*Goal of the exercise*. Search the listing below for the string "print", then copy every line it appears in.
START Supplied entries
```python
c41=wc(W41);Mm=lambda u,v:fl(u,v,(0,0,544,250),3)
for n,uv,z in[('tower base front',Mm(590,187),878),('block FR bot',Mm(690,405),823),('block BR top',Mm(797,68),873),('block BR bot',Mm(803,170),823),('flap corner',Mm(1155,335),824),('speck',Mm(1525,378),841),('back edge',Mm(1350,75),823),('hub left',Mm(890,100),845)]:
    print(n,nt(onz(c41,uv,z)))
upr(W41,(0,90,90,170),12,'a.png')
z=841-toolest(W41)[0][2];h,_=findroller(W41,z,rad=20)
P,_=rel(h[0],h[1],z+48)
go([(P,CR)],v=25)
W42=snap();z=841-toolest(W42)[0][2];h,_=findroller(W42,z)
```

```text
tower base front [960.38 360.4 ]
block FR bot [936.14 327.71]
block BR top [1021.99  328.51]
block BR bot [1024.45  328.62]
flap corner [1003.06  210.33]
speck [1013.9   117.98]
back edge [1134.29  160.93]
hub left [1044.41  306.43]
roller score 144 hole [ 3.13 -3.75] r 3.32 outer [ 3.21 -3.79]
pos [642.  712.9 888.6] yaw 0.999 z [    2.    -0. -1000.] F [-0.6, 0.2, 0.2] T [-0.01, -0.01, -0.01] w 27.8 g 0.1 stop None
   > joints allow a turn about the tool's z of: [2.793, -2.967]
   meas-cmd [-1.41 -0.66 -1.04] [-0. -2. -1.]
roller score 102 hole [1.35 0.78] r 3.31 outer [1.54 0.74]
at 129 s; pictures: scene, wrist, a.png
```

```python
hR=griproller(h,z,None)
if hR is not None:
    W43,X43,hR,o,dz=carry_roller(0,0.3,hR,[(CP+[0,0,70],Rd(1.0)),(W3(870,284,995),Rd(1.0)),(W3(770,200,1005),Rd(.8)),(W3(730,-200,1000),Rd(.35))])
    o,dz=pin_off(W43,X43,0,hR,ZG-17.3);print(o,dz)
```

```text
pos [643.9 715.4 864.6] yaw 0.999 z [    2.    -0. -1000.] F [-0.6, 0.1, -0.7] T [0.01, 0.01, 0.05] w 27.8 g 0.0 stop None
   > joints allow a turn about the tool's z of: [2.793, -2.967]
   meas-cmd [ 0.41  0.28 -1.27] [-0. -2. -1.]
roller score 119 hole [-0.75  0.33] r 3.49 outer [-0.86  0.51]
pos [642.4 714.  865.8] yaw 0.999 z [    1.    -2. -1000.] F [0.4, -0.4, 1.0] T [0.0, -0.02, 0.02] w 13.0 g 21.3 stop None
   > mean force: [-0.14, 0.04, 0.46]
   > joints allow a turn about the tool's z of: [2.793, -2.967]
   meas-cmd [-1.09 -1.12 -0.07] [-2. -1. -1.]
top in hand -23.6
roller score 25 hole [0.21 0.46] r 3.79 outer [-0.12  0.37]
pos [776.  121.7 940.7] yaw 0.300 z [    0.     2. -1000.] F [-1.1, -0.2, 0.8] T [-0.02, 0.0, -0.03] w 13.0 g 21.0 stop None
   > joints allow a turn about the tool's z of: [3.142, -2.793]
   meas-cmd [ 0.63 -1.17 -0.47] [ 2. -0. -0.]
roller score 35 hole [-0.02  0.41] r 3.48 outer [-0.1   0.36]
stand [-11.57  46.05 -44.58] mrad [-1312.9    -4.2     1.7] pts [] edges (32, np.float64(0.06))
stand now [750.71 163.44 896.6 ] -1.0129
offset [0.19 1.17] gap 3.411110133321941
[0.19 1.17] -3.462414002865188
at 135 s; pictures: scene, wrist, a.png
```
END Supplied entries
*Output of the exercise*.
    print(n,nt(onz(c41,uv,z)))
    o,dz=pin_off(W43,X43,0,hR,ZG-17.3);print(o,dz)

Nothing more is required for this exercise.